= Public health funeral =

In the UK, a funeral arranged by local authority

Public health funerals are funerals in the United Kingdom paid for by the local authority, where the relatives are either unwilling or unable to pay, or where no relatives can be found.

==England and Wales==

Public health funerals in England and Wales are governed by the Public Health (Control of Disease) Act 1984. Local authorities are obliged to arrange a funeral where no arrangements are being made or have been made. Local authorities are permitted to recover the costs of such funerals from the estate of the deceased under the Act.

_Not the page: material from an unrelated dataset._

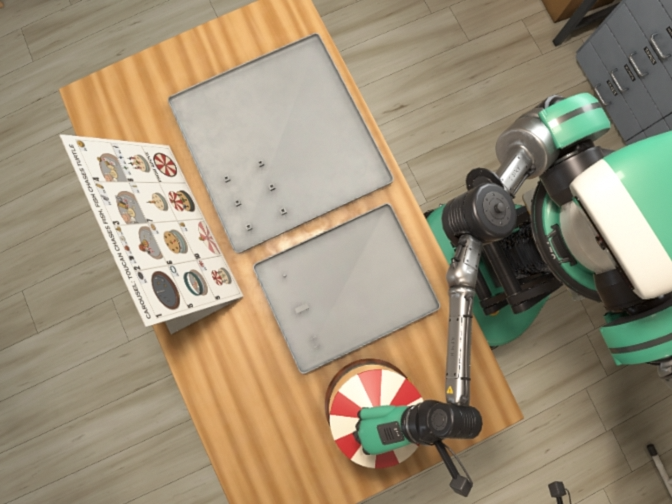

The Guardian reported that the average cost of a public health funeral in 2011 was £950. In some circumstances where a person dies in hospital the relevant NHS trust may arrange a funeral for the deceased; however, ultimately the duty to arrange the funeral rests with the local authority.

==Northern Ireland==

Similar provisions to those in England and Wales exist in Northern Ireland under the Welfare Services Act (Northern Ireland) 1971. District councils are obligated to bury or cremate those who die in their area where no suitable provisions for disposal of the body have been made or are being made.

==Scotland==

In Scotland, a duty is imposed on local authorities under the National Assistance Act 1948 (11 & 12 Geo. 6. c. 29) where the body of a person who has died or been found dead in their area and no suitable arrangements are being made for disposal of the body. A local authority may also arrange a burial or cremation for any person who was in the care of or receiving assistance (as well as children in local authority care) from the authority immediately prior to their death. In both cases, a local authority may seek to recover costs from the estate of the deceased.

549 funerals were undertaken in 2015 under the provisions above, costing local authorities approximately £500,000. These funerals are usually conducted by an undertaker contracted by the local authority to prepare the body and provide a basic funeral.